The other type is a Li-ion advancement into solid state that is due next year and it doubles the power density. That is probably going to end up in laptops and phones and some high end cars with massive range or smaller/lighter batteries where the increased cost for power density is worth it. Not yet at commercial volumes it is well past the theoretical stage however and very much something that can be manufactured already.
All this battery tech in the lab might very well be in the mix in the future but we don’t need them to pan out with Sodium Ion filling that space and quite cheaply due to the abundance of salt. I think for grid storage reflux batteries might see a resurgence for their versatility but it remains to be seen if they become price competitive. Li-ion as we use today is very soon to be replaced thankfully.
You see a lot of stories about the next great battery tech. I’ve been seeing them for years, but still Li-Ion is the ubiquitous tech.
Even if energy density is only comparable, a battery with lower fire hazard and increased longevity is sorely needed. Li-Ion batteries simply wear out too fast. Considering the replacement cost (especially for EV applications), its a huge advantage for consumers. Then there’s a bonus of it being cheaper and more environmentally neutral which is also a big deal.
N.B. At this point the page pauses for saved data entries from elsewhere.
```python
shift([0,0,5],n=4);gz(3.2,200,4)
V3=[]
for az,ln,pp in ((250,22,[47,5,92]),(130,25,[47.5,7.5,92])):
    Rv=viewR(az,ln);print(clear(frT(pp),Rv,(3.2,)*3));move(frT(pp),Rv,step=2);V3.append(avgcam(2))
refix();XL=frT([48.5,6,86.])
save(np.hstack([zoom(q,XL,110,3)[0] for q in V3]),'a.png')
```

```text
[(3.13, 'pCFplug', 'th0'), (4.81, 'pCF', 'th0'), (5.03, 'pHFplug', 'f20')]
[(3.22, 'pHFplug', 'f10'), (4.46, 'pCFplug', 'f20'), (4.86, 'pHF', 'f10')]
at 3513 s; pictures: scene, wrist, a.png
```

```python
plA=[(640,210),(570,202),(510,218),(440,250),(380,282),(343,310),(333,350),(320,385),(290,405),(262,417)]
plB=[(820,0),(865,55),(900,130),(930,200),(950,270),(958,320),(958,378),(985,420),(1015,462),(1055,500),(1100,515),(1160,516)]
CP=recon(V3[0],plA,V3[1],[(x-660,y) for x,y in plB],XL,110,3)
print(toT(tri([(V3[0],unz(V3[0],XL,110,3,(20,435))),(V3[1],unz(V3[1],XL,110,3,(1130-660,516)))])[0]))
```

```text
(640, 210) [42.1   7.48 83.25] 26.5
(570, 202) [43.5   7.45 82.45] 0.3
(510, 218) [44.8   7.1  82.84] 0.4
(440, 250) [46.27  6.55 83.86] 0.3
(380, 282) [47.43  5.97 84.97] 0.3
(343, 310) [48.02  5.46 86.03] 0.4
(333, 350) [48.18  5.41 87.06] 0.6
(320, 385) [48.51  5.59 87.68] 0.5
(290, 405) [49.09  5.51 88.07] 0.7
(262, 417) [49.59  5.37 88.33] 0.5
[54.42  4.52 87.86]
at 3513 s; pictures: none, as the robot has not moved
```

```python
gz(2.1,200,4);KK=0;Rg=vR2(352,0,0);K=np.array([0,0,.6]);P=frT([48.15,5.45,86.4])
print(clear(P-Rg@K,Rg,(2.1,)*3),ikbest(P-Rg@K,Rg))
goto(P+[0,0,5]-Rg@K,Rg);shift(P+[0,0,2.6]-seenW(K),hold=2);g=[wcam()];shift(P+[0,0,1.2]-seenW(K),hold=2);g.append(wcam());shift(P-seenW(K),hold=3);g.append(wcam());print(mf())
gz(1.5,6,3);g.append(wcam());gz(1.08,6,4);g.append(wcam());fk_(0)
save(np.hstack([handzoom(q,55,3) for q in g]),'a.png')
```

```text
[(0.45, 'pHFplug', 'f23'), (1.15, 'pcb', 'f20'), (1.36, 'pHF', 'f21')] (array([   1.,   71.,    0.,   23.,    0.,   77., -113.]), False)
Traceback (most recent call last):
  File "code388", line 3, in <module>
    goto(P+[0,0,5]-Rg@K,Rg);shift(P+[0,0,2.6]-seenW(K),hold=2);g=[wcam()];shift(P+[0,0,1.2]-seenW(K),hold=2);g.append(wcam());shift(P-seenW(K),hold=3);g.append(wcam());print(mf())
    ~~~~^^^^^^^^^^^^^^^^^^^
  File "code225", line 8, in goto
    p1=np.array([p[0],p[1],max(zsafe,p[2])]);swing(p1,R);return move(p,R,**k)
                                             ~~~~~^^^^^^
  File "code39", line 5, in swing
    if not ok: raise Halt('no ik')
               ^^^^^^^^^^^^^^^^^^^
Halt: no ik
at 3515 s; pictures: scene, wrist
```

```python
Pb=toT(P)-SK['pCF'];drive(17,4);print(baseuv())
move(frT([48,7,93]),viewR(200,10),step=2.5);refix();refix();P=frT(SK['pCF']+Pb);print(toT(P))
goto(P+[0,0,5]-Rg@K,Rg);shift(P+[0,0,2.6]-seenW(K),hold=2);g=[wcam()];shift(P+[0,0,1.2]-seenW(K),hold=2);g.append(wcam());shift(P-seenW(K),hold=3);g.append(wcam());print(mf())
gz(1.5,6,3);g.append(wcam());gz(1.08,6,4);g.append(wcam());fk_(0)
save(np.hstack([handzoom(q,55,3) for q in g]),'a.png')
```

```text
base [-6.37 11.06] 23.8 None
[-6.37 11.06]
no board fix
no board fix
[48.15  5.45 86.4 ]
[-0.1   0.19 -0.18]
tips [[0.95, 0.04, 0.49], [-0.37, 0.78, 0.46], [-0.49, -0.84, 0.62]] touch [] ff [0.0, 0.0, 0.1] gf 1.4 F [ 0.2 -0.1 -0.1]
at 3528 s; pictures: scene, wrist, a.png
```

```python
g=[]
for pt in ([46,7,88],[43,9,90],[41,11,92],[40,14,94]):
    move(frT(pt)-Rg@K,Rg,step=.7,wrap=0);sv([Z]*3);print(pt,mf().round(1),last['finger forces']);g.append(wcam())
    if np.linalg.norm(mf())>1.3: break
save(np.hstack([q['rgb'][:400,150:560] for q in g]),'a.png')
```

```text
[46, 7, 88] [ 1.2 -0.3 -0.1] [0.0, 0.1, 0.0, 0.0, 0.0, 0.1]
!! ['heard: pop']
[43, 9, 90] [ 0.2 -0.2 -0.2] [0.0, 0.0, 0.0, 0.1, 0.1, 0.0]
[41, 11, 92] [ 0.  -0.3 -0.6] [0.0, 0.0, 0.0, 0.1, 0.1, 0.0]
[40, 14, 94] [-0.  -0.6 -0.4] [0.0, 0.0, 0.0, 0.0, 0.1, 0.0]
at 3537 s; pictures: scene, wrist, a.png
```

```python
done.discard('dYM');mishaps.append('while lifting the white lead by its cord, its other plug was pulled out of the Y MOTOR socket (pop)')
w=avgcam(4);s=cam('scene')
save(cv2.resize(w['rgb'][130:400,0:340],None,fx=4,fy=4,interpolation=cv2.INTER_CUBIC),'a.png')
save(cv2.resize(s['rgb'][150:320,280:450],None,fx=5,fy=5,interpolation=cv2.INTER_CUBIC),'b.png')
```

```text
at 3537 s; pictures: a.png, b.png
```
Of all the proclamations of a better battery, Na-Ion sounds like it might actually be a reality. That would make me happy to be rid of Li-Ion batteries once and for all. The only advantage they have is high energy density, they’re a fail on every other front.
So according to that article Na-Ion energy density is comparable to the LFP type of Li-Ion battery. That’s about 20% lower than the more common types you see in consumer products and EVs. LFP has much longer cycle life and lower fire hazard so it’s used where weight and space are less of a concern. However it still has the same cost and materials issues.
Na-Ion is well poised to replace LFP. The advantage is lower cost and more environmentally friendly materials. Unfortunately Na-Ion is not inline to replace the higher energy density types. As it becomes more widely adopted it may improve to the point where it can so there’s hope for it.
Huh, I guess I was wrong. Lithium was one of the first elements created in the universe, and it turns out it’s lack of abundance in the current universe is a problem.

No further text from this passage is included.